What we have been able to do is stabilize child care providers [with] the American Rescue Plan. And [the Childcare Is Infrastructure Act] builds on that. Let’s improve the safety of our child care facilities and help providers do that without passing those costs on to parents. Let’s support the financial well-being of [future] educators by making sure they can access higher education and have a student loan repayment program. Let’s make sure we are meeting the needs of our student parents so they can continue to access higher education, but also have a place for their children to receive care safely while they’re doing that.

I am so proud that provisions of this bill have been included in the Build Back Better agenda.

These legislative movements are so important, particularly now that the Supreme Court has taken up the Dobbs case. Abortion rights are not just very squarely in the political conversation again, but also really under attack in ways we probably have not seen since Roe and Casey.
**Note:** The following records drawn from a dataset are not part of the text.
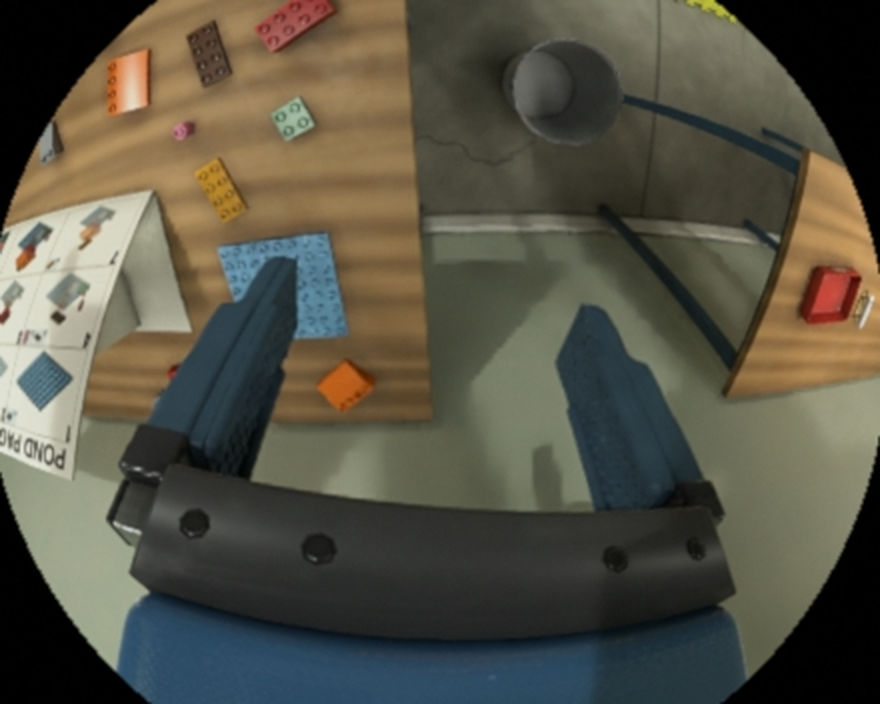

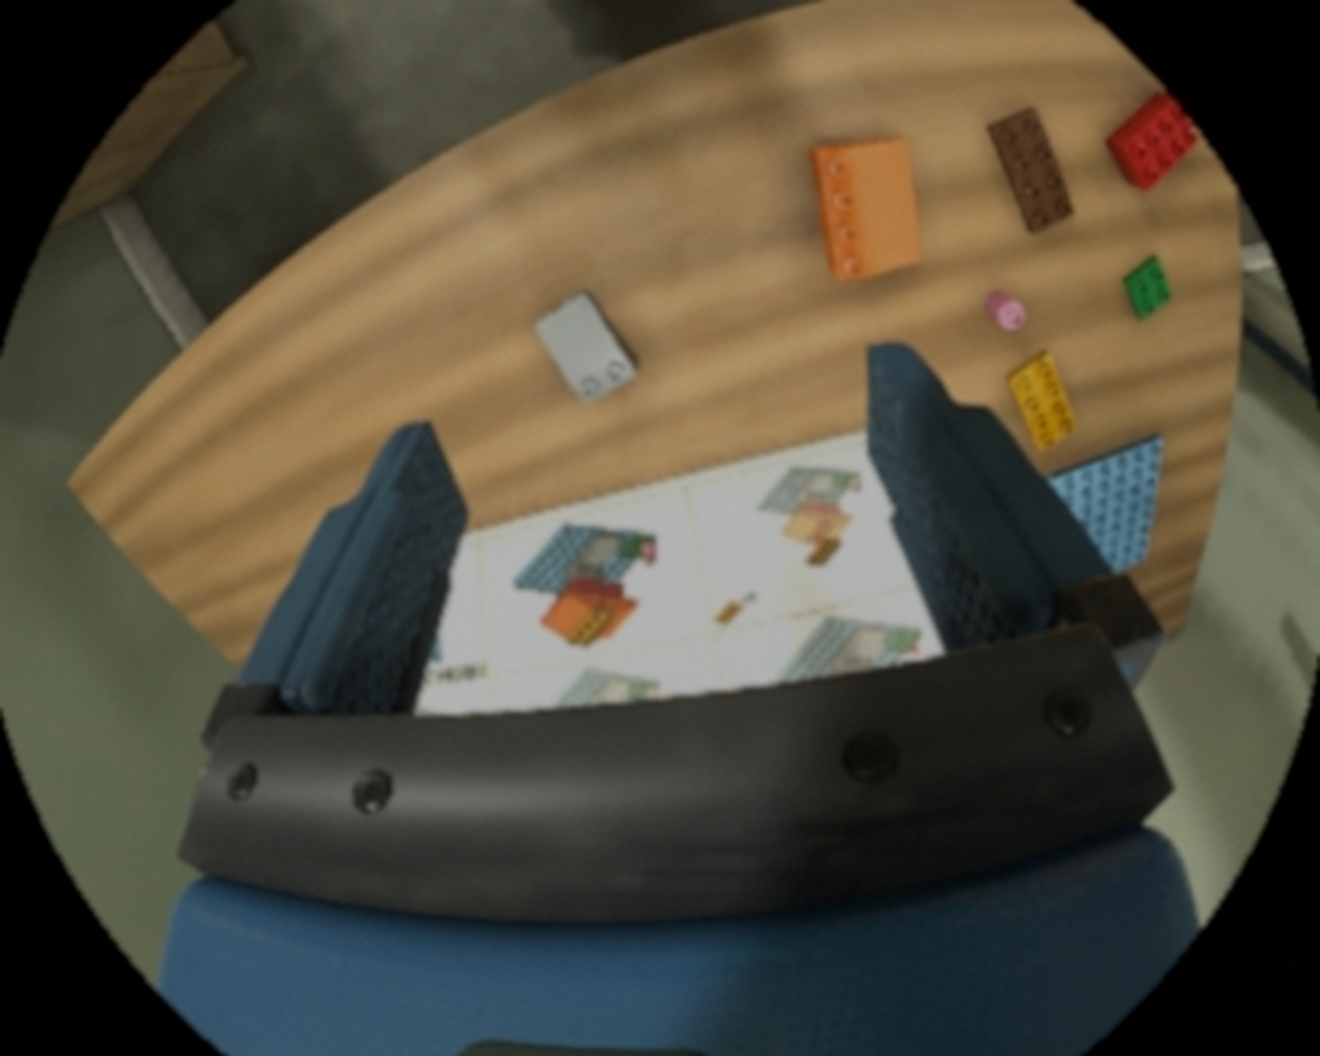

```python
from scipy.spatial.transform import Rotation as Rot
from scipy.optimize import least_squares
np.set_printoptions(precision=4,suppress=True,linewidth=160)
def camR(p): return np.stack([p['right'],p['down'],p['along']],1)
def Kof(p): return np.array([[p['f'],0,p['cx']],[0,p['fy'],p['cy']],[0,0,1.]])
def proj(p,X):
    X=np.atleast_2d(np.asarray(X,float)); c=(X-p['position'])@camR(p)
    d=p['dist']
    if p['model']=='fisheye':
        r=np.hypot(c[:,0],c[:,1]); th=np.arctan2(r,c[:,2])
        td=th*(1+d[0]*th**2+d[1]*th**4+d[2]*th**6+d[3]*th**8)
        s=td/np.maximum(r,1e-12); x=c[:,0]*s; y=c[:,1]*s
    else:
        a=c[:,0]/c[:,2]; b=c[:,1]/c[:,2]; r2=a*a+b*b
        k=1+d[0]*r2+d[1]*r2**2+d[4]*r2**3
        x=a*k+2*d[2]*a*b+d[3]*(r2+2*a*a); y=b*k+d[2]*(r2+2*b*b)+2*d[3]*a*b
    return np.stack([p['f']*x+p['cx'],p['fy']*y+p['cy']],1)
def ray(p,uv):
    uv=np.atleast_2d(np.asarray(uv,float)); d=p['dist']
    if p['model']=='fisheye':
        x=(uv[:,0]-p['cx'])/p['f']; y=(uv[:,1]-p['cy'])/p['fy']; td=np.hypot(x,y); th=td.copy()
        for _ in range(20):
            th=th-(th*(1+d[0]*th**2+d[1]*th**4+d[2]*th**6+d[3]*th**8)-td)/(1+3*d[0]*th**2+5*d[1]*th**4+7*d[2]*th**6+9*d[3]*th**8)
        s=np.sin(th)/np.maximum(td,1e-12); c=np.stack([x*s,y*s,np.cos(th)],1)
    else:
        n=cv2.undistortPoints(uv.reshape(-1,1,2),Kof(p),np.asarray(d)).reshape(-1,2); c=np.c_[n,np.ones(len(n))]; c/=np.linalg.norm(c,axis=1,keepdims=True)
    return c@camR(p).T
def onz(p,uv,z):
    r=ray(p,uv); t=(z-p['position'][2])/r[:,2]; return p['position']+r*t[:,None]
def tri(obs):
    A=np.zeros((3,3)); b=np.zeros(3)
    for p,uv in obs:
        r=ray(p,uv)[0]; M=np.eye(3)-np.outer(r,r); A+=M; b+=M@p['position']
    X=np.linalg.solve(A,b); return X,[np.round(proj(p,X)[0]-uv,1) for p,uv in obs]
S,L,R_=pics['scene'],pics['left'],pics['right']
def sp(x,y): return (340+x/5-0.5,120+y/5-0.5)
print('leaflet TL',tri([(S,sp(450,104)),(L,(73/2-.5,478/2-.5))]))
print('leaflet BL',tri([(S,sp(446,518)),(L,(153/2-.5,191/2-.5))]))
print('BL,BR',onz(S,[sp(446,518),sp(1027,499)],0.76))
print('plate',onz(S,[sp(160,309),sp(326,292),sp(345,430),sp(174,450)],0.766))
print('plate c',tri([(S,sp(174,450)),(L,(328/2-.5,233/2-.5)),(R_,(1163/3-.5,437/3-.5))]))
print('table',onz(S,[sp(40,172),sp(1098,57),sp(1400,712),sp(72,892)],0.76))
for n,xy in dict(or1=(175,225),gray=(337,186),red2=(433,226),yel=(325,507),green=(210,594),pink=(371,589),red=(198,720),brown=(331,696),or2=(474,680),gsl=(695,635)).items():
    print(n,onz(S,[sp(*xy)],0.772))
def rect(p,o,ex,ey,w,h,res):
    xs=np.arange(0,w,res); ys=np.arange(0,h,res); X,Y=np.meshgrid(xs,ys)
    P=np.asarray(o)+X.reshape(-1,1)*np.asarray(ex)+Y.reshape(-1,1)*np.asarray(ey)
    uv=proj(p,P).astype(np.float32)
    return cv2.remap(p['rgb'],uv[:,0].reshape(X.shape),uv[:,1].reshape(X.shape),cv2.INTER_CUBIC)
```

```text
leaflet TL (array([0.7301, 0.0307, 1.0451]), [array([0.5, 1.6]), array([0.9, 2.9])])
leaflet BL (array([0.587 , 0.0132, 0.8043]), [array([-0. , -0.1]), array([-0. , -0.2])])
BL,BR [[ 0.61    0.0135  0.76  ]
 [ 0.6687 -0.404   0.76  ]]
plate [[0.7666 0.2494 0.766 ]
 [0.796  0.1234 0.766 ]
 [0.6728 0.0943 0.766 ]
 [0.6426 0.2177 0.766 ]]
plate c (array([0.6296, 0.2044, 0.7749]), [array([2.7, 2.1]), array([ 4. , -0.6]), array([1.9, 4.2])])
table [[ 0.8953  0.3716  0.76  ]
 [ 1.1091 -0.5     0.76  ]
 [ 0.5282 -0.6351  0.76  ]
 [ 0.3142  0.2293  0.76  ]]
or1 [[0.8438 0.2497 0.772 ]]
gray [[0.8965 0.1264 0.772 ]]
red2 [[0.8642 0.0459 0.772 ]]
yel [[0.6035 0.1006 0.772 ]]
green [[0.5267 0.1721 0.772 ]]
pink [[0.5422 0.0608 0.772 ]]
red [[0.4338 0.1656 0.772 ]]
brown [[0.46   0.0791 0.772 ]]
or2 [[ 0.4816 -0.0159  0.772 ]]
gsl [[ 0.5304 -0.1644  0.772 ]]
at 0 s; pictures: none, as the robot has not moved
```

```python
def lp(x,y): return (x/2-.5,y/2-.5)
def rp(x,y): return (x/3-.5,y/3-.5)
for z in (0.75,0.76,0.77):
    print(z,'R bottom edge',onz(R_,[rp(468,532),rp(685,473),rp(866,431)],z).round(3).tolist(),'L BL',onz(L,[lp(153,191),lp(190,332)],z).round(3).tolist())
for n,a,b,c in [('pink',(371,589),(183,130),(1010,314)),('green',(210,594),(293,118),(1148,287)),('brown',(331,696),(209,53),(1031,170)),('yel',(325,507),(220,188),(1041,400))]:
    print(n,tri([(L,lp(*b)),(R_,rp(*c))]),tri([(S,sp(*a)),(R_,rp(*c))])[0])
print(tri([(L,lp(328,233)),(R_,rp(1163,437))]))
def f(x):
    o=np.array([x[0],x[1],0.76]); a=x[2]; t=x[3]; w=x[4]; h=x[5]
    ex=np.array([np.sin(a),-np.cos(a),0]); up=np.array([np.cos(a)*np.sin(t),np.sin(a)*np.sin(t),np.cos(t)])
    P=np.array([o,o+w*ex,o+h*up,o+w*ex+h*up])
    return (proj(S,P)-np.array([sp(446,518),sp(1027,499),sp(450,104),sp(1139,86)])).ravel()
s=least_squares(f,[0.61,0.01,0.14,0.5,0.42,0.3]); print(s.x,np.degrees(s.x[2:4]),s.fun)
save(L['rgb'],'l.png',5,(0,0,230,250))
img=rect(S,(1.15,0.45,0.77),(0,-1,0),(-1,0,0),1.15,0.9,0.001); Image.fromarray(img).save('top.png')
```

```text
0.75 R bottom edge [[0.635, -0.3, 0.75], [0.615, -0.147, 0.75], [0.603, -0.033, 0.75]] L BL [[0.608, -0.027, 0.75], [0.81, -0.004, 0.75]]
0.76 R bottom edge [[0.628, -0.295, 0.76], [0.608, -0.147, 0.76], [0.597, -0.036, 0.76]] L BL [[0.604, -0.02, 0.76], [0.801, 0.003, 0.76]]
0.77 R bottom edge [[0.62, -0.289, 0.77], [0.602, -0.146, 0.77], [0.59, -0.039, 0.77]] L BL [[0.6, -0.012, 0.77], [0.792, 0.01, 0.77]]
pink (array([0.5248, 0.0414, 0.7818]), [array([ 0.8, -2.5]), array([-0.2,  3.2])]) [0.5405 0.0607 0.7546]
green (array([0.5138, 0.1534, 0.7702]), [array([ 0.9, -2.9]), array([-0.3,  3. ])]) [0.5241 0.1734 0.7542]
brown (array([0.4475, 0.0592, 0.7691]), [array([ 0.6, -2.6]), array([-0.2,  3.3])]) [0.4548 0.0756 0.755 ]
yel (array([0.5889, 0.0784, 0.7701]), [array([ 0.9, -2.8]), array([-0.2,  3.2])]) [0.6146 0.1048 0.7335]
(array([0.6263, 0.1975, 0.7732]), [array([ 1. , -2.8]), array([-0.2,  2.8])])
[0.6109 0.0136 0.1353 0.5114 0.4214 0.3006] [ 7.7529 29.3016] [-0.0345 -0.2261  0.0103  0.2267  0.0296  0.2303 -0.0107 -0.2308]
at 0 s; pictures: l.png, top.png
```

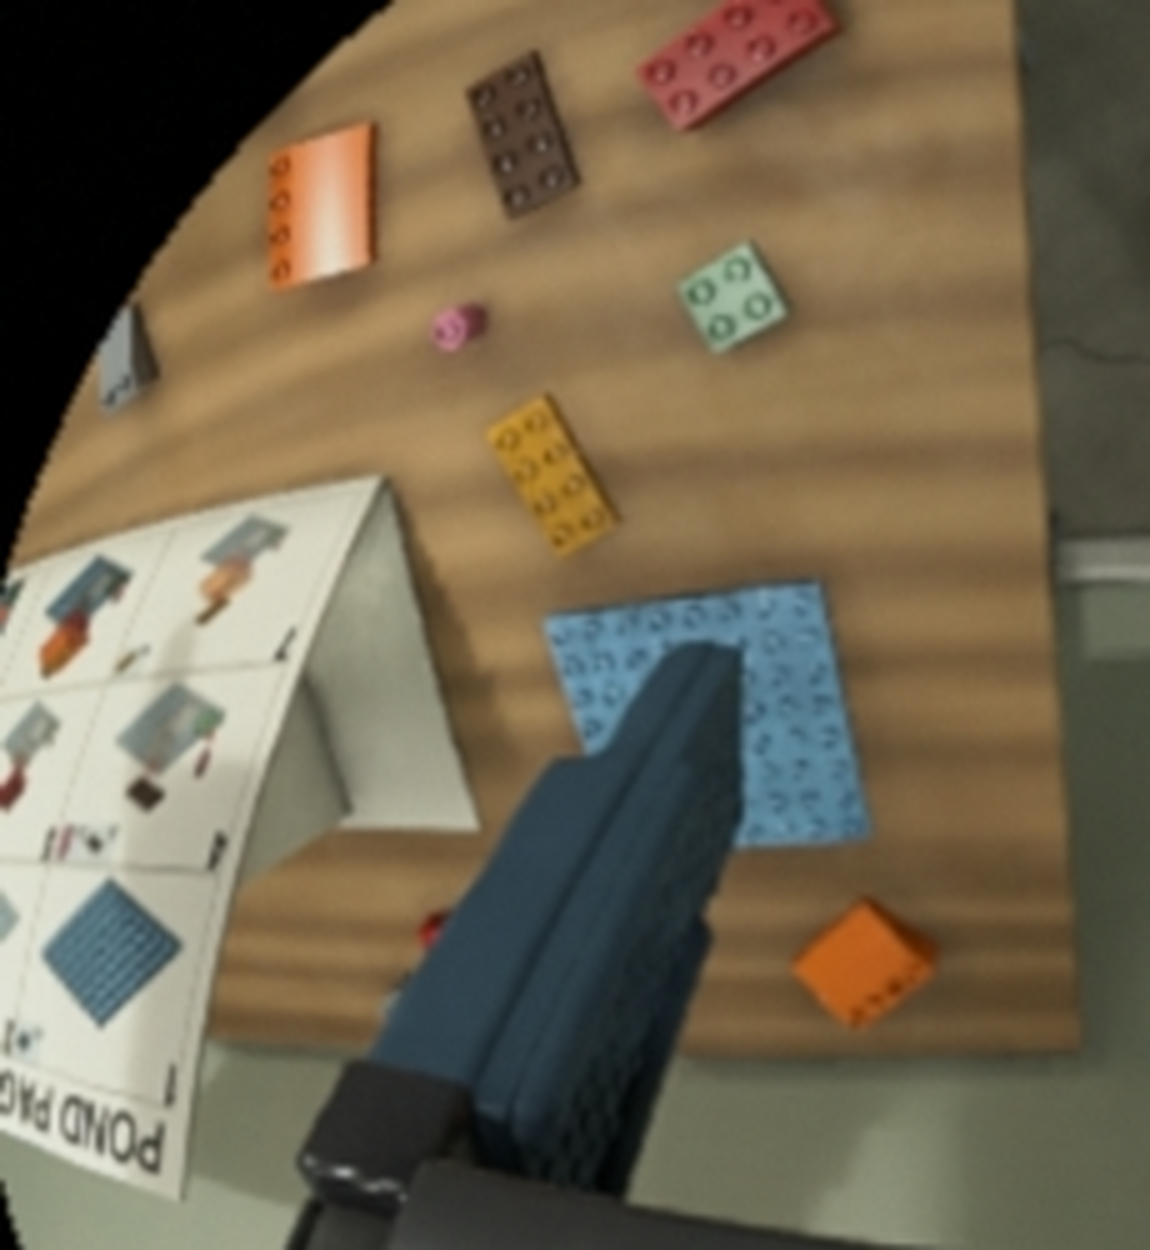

A lot of folks are starting to look to Congress to see if something can be done there to shore up abortion rights. What do you have to say to them?

KC: Yeah, we are at a moment of grave danger. Again, coming out of a pandemic where the economic fallout has hit women so hard and disproportionately, I think back on December’s job report, when every single job loss belonged to a woman. And we are seeing that all of these pieces fit together, that reproductive justice is really the intersectional lens through which to view it. There are real economic costs besides the cost in women’s personal lives, and we have to keep that in mind.

And that is why, as we are facing uncertainty and looking at a Supreme Court that has been chosen to be anti-abortion in the most recent justices who have joined, we have legislation in Congress that will enshrine reproductive rights law into law and make sure that abortion is a right. And I am so heartened that President Biden has recognized the inequities and oppression that stems from the Hyde Amendment and is working to help us overturn that. But we have other bills that will make sure that whatever the ideological makeup of the Supreme Court, women will be able to access fully reproductive health care in this country.

Recently, mainstream abortion rights groups have publicly come forward to talk about the ways in which the fight to secure voting rights has to be part of the fight to secure abortion rights and access. What are your thoughts on this?

KC: Sixty percent of voters support Roe v. Wade. That’s an overwhelming majority. Without a fair vote, our laws can’t reflect that reality. If gerrymandering, dark money, and voting restrictions continue, the voice of the people will be overcome by the will of the powerful. That is not democracy.

What would you say to folks who ask how to best get involved in the fight to protect reproductive health care in their own states?

KC: The campaign against abortion access in Washington is led by the same politicians who are voting down policies that combat racial, economic, and gender injustice. Why else would politicians who preach “family values” vote against supporting child care that allows parents to get to work? Why else would they vote against paid family leave, inhibiting families from caring for their loved ones while also enabling them to keep a roof over their heads? Why would Republicans refuse to come to terms with our gross history of forced sterilizations and its recent usage by the previous administration? Or the largest tax cut for families in our history, which has dramatically reduced child poverty and hunger?

Protecting the right to abortion and the ability to access care will take all of us acknowledging this coordinated campaign to hold on to a hierarchy. Untangling this wicked web of systemic racism and misogyny requires us all to recognize that the fight for reproductive freedom is the same fight to bring to life the values of equality and justice set forth in our Constitution.